UnitedHealth is also the subject of a US antitrust investigation. We struggle to see an argument that UnitedHealth has harmed its customers. Its Optum care provider business helps achieve better outcomes for patients at a lower cost. UnitedHealth connecting the dots from government programmes to plan administration to care providers has been a net positive for patients and for the financial soundness of the US healthcare system.
The long-term potential
Looking through each of those bear points, we remain confident that the companies can continue to deliver as they have in the past. Healthcare spending should continue to grow a little faster than the US economy, and the companies should continue to grow moderately faster than wider US healthcare spending as more people adopt MCO-administered Medicare and Medicaid plans, and as the leading companies take market share from their competitors within those plans.
Meanwhile, we see Elevance and especially UnitedHealth taking intelligent risks in building out their own care networks, positioning them to drive better efficiency and outcomes across the system – and to be rewarded for it. Stacking those up, we believe the companies can grow earnings per share by 12-15% per annum for years to come.

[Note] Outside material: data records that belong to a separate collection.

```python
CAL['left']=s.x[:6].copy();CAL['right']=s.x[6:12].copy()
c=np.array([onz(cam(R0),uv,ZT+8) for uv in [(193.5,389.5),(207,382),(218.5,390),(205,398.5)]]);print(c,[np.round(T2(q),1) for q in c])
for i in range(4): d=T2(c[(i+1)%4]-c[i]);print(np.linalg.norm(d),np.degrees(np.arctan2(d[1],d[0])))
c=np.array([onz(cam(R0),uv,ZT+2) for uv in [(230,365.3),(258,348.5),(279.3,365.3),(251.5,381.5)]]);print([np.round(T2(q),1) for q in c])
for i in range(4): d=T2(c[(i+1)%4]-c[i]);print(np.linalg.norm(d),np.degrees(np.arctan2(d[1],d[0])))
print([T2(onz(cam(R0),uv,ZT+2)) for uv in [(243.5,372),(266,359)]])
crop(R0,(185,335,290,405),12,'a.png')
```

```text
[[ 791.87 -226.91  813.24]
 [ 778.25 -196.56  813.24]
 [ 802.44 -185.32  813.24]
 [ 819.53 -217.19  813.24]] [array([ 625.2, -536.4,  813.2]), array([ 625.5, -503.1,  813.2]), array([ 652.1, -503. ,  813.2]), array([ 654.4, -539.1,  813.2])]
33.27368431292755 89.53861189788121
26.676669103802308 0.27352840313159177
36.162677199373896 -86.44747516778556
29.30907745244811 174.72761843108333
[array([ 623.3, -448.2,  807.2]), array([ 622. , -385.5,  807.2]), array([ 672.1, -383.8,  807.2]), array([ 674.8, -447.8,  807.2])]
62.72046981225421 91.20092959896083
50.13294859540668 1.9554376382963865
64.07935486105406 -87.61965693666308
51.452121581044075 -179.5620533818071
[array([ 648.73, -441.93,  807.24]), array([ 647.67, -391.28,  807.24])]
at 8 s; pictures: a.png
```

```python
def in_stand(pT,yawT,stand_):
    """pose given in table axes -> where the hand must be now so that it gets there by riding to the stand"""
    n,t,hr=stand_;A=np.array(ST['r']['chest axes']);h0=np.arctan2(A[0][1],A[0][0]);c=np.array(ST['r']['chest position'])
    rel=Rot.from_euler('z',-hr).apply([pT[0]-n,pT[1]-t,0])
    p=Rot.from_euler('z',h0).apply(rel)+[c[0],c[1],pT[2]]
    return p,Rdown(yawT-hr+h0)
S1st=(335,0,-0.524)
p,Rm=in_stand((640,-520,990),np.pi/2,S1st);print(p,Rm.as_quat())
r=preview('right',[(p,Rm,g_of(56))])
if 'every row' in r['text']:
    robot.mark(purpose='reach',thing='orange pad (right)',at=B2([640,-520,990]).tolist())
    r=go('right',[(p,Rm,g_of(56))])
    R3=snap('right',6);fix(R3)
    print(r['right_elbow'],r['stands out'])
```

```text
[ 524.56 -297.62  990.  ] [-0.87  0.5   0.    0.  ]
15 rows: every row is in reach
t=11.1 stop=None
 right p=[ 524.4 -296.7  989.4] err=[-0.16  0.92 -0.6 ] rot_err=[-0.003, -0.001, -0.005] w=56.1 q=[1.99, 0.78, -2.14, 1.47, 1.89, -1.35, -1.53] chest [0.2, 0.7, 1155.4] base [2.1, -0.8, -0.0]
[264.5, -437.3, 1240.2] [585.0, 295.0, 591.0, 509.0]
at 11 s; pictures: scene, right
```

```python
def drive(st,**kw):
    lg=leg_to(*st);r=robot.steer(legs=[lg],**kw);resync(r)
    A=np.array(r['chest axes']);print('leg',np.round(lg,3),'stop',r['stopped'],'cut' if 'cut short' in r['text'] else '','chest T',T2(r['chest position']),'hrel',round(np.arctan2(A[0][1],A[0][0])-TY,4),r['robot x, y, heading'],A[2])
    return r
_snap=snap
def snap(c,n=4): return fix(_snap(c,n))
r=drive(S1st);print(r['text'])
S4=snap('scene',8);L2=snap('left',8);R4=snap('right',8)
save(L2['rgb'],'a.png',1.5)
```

In the short term, the path might look less smooth. Healthcare reform could rise to the top of the election news cycle, and weakness in Medicare Advantage plans could depress sentiment. But as long-term investors, we think those risks are reflected in the companies’ prices. UnitedHealth normally trades at a similar price-to-earnings multiple to the S&P 500. It now trades at a discount. Elevance, which has somewhat lower returns on capital than UnitedHealth, trades at an unusually large discount to the US market, as shown in Graph 2. In both cases, that is despite long-term growth prospects that we believe are above average. At the portfolio level, the MCOs are also appealingly defensive, as their profits have little to do with the broader economic cycle.
In aggregate, the US market looks expensive, but it is home to thousands of companies, and hundreds of good ones. Some of those good companies, like UnitedHealth and Elevance, trade at reasonable valuations. This, to us, is the benefit of being a bottom-up investor. We can own the compelling shares, and we don’t have to own the rest.